Qu’est-ce qui retient donc ces hommes de passer à l’acte ? C’est la peur des représailles, pas le respect du consentement ni des femmes. « Quand on ne vous touche pas, c’est uniquement parce que la loi l’interdit. [...] Oui : la peur de la prison ferme retient les hommes d’agresser sexuellement toutes les femmes qui leur plaisent. »

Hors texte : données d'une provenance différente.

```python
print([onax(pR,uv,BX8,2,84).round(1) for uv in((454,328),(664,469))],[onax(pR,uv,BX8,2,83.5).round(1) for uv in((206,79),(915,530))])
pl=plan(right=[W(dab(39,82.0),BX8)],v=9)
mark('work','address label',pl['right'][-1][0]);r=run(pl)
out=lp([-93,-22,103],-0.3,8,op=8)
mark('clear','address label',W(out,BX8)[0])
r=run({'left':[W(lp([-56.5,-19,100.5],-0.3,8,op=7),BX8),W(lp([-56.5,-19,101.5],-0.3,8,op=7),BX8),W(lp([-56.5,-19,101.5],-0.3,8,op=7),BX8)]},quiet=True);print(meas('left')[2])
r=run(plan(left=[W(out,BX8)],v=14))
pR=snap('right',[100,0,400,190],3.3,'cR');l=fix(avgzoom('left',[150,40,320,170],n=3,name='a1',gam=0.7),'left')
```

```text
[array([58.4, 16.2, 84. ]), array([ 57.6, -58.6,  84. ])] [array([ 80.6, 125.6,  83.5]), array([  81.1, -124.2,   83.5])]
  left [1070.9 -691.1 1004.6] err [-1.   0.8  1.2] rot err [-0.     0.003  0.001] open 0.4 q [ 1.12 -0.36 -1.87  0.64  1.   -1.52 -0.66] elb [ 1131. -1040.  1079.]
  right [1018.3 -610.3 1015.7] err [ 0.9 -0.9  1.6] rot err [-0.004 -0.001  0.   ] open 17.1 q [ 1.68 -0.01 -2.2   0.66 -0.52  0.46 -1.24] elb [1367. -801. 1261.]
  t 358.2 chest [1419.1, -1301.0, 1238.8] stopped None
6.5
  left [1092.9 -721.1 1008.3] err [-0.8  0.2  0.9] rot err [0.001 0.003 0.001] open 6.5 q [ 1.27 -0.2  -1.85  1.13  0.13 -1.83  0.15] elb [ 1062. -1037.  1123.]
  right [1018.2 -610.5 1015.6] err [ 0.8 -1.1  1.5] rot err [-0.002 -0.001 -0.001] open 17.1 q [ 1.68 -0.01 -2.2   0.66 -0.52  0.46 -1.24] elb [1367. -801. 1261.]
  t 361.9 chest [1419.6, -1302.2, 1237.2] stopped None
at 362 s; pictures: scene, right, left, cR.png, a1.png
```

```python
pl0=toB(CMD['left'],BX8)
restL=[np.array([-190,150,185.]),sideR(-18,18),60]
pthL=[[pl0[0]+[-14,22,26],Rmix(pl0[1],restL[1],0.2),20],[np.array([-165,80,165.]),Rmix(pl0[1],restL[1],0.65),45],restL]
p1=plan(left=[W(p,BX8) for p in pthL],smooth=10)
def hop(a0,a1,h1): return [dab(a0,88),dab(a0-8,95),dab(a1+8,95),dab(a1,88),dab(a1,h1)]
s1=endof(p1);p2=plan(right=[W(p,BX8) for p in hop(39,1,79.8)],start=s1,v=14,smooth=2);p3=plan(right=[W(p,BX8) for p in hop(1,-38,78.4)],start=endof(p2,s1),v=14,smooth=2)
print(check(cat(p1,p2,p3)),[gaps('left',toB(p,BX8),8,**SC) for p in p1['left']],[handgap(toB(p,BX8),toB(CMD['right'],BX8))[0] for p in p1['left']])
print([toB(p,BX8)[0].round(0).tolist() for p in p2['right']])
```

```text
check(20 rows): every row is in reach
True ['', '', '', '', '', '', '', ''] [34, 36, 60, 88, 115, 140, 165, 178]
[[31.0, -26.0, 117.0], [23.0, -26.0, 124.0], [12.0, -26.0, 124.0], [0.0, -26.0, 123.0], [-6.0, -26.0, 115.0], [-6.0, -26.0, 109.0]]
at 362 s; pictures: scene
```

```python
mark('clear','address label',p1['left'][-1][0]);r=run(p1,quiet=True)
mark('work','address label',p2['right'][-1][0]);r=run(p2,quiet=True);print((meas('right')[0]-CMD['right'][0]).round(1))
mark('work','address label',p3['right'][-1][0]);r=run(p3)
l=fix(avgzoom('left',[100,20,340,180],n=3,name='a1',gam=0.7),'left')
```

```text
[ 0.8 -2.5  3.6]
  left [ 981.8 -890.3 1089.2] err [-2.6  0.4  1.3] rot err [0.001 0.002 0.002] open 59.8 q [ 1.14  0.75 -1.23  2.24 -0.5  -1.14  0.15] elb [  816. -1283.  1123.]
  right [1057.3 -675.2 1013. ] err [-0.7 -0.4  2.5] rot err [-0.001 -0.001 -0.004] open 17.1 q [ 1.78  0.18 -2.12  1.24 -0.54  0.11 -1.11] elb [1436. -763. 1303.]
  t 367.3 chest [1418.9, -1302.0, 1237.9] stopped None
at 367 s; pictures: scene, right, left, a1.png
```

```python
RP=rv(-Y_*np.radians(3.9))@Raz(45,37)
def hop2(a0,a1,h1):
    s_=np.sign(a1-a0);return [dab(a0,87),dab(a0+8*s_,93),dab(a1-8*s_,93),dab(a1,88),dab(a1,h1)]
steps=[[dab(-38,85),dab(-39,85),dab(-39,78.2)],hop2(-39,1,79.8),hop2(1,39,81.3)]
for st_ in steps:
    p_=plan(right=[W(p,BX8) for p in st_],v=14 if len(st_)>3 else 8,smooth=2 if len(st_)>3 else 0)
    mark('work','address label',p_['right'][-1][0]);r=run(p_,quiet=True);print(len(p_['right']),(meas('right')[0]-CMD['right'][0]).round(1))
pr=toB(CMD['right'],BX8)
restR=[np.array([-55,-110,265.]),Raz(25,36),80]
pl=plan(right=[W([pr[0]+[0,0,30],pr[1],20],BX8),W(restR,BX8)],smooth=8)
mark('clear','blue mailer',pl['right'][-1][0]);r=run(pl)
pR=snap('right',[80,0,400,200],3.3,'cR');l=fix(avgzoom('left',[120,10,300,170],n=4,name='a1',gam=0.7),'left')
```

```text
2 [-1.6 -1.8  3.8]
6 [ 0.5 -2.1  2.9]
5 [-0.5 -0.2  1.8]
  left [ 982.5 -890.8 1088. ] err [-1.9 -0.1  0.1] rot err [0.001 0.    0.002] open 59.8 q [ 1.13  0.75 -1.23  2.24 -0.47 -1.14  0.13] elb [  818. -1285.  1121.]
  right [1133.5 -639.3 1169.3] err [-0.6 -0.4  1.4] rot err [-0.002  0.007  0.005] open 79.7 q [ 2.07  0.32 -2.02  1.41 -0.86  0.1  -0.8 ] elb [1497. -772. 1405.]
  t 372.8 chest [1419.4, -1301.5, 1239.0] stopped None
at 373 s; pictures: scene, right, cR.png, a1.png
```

Beigbeder affirme que le mariage, la religion et la pornographie sont d’autres préventifs au viol : « Un des meilleurs systèmes inventés pour encadrer la folie des hommes s’appelle le mariage. Le mariage permet de canaliser cette cavalcade sexuelle. Un homme maqué est structuré. Il cesse de désirer tous azimuts. » ; « L’autre mot pour désigner un homme déconstruit est : un mari. » ; « Toutes les religions sont également des tentatives pour contenir la brutalité du désir masculin. “Tu ne convoiteras pas la femme de ton ami”, “Tu ne commettras point l’adultère”, “Tu cesseras de pécho tout ce qui bouge”, “On ne te verra plus aux soirées”. Chaque religion a son vocabulaire pour censurer notre désir effrayant. Toutes les religions ont été créées pour empêcher que le désir masculin ne détruise irrémédiablement toute l’humanité. » ; « Autre remède au désir infernal : le porno gratuit accessible à tous sur internet ». Ainsi pour qu’un homme se retienne de se jeter sur une femme, il faudrait qu’il soit soumis à une instance supérieure (la justice, le mariage, la religion) ou qu’il puisse décharger autrement ses “pulsions” d’une manière qui soit socialement acceptable (le porno).


« J’ai une chance, c’est que mon désir est incompatible avec le viol. En effet, depuis toujours et sans doute par instinct de survie, une jolie fille qui me dit non devient laide. La non-réciprocité de mon désir est si vexante qu’elle abolit mon envie. Je préfère bouder qu’insister. Un refus me rend impuissant. »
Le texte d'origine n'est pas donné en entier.